De l’importance des infrastructures agricoles
Il nous faut, pour cela, penser aux infrastructures rurales qui permettront de relier les villages de l’hinterland, de désenclaver les zones rurales, en même temps d’établir la connexion avec les villes. Ce sont les infrastructures qui détermineront, dans une large mesure, les coûts de commercialisation et, par conséquent, réduiront sans forcer les choses l’exode rural au profit de la sédentarisation des paysans.
Un rêve social
C’est ici le lieu de nous approprier les paroles du Pape dans son exhortation apostolique post-synodale Querida Amazonia : « Notre rêve est celui d’une Afrique (Ndlr : le Saint-Père par de l’Amazonie) qui intègre et promeuve tous ses habitants pour qu’ils puissent renforcer un bien-vivre…. Même si l’Afrique se trouve devant un désastre, il convient de souligner qu’une vraie du problème africain se transforme toujours en une approche sociale qui doit intégrer la justice dans les discussions sur l’environnement, pour écouter tant la clameur de la terre que la clameur des pauvres » (Q.A P.13).

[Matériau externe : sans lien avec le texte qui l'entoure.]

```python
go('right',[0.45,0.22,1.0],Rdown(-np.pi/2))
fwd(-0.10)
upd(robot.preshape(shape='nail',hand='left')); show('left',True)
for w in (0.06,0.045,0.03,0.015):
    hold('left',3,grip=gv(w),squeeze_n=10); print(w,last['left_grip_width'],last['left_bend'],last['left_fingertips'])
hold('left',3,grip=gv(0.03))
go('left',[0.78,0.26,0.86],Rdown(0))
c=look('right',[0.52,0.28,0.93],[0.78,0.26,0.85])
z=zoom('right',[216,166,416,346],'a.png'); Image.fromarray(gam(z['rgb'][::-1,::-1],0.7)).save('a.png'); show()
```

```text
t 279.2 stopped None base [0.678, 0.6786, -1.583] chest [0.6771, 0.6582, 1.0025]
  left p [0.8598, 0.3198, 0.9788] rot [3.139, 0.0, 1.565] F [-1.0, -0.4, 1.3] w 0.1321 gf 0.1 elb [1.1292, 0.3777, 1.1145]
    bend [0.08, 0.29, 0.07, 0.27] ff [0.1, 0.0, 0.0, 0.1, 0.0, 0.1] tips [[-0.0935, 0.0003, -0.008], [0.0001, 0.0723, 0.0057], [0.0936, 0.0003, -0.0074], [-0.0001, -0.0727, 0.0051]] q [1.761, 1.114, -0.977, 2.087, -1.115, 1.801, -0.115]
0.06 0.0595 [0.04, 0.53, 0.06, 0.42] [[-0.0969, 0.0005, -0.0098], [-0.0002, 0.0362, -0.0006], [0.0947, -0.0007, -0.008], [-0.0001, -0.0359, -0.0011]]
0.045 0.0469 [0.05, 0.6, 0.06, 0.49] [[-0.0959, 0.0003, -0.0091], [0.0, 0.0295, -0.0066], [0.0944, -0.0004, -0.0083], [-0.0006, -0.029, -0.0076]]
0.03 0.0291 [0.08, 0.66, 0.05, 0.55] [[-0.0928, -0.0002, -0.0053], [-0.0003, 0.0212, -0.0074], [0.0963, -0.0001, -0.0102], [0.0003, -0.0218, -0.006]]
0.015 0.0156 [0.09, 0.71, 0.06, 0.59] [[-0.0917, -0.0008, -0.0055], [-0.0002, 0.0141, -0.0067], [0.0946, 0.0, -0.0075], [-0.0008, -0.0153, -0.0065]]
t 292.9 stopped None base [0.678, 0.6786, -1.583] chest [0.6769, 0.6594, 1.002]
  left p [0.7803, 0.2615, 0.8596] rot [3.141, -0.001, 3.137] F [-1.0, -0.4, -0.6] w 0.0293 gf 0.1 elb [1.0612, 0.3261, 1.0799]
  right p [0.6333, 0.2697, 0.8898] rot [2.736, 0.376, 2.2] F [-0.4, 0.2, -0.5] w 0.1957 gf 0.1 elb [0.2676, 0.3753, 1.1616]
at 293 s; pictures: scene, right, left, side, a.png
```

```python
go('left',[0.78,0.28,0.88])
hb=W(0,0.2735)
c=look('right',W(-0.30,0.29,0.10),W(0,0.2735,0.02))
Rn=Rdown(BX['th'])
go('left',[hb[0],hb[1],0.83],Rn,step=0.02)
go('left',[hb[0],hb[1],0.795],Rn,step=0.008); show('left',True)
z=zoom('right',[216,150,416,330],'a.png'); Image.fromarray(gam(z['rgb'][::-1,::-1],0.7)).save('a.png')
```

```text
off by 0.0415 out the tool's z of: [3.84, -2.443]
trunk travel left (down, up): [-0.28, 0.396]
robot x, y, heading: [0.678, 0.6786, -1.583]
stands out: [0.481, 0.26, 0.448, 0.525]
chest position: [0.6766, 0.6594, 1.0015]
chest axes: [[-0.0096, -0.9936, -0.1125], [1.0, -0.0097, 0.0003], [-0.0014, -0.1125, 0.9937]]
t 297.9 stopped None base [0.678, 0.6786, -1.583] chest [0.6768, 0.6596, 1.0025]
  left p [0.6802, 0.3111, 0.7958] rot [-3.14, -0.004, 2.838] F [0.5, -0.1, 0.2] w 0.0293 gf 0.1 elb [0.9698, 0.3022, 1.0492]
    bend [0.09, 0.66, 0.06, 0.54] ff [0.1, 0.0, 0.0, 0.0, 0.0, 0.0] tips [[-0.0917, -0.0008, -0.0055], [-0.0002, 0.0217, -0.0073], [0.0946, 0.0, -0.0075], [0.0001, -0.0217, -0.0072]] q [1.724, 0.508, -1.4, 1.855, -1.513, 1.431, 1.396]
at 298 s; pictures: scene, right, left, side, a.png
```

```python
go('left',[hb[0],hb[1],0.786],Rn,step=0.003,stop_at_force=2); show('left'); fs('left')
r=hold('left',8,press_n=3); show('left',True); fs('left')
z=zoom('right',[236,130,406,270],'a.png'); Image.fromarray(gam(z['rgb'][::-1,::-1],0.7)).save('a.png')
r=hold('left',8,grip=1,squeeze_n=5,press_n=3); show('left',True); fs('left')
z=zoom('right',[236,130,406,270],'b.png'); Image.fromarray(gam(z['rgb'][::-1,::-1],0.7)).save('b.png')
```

L’Afrique ne mourra pas ; elle vivra
Pour tout dire, notre situation actuelle n’est pas une fatalité. Mais, pour que ce credo devienne une réalité palpable, il nous semble important de sortir de notre ‘complexe des persécutés’ et de travailler pour l’instauration d’une Afrique où il fait beau vivre. Ce n’est qu’en conjuguant simultanément ce binôme que nous pouvons espérer voir nos balafres de la colonisation et de la traite négrière faire place au sillon d’un sourire guéri par le bien-être de se sentir chez soi. Nous en sommes fortement persuadés : quand l’Afrique se lèvera, le monde bougera, et la méditerranée ne saura plus engouffrer nos dépouilles mortelles ; car l’eldorado ne sera plus ailleurs, il élira domicile chez nous. Honnis soit qui mal y pense !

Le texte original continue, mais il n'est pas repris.